Sean bit his lip. He didn't like it. Not one bit, and yet the target was too good to miss. “We might not be able to get the attack squad out.”

“So? McCutcheon's expendable.”

“He is not,” Sean's voice was icy.

“It's not for you or me to decide. That'll be Turlough's call.” He draped one arm round Sean's shoulder. He flinched from the man's touch. “Come on, Sean. Sooner or later, Davy's really going to fuck up. I told you he's past it. We might as well get some use out of him now.” He took his arm away and moved toward the big Philips television set. “Anyway, the lads'll be back from Libya after the middle of this month. We'll have more explosives experts than we'll know how to use.”

Sean said levelly, “You are talking about a no-hope mission.”

Brendan smiled. “Not at all. We'll get started on the logistics tomorrow.” He turned the on switch. “
Match of the Day
'll be on in a minute,” he said, “'Spurs and Manchester.”

 

THIRTY-NINE

WEDNESDAY, APRIL 3

Marcus sat in the frayed armchair, feet propped up on the candlewick bedspread, and wondered what the hell he had let himself in for. For two months he had become another man. Mike Roberts might have developed more sophisticated tastes in Canada but would be no stranger to squalor, scruffy boozers, and the premises of “turf accountants,” as bookies styled themselves.
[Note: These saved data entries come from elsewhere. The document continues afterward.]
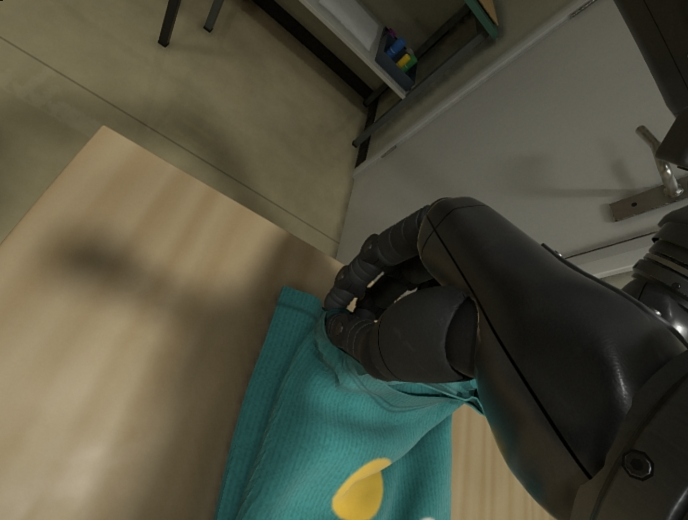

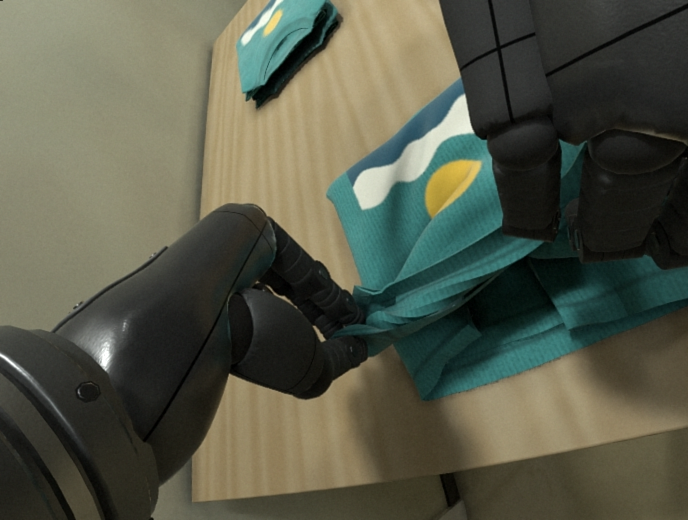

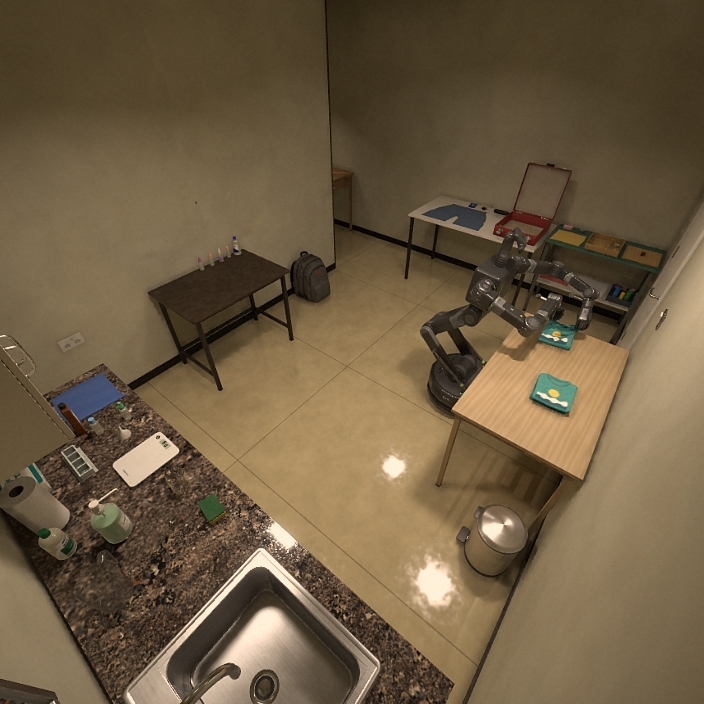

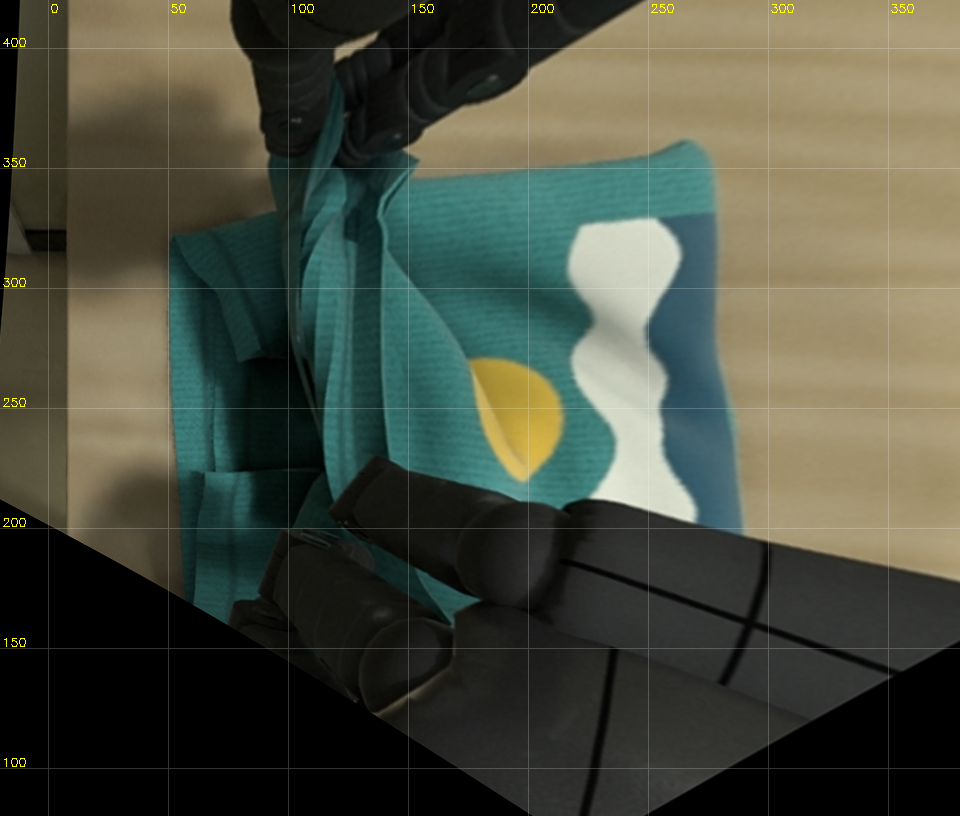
Living as a slum Catholic for the last month had been an eye-opener. Marcus could understand now why Captain Warnock had said it was more attractive for men to be PIRA volunteers than unemployed greyhound walkers.

And Mike had new friends, big Eamon and wee Jimmy, and an avowed interest in joining the Provos. He had fallen hopelessly for Siobhan Ferguson, but was the kind of man who would be too proud to go begging her to reconsider what she had repeated three days ago when he had brought her back from Gransha, that she thought it better if he didn't come round anymore.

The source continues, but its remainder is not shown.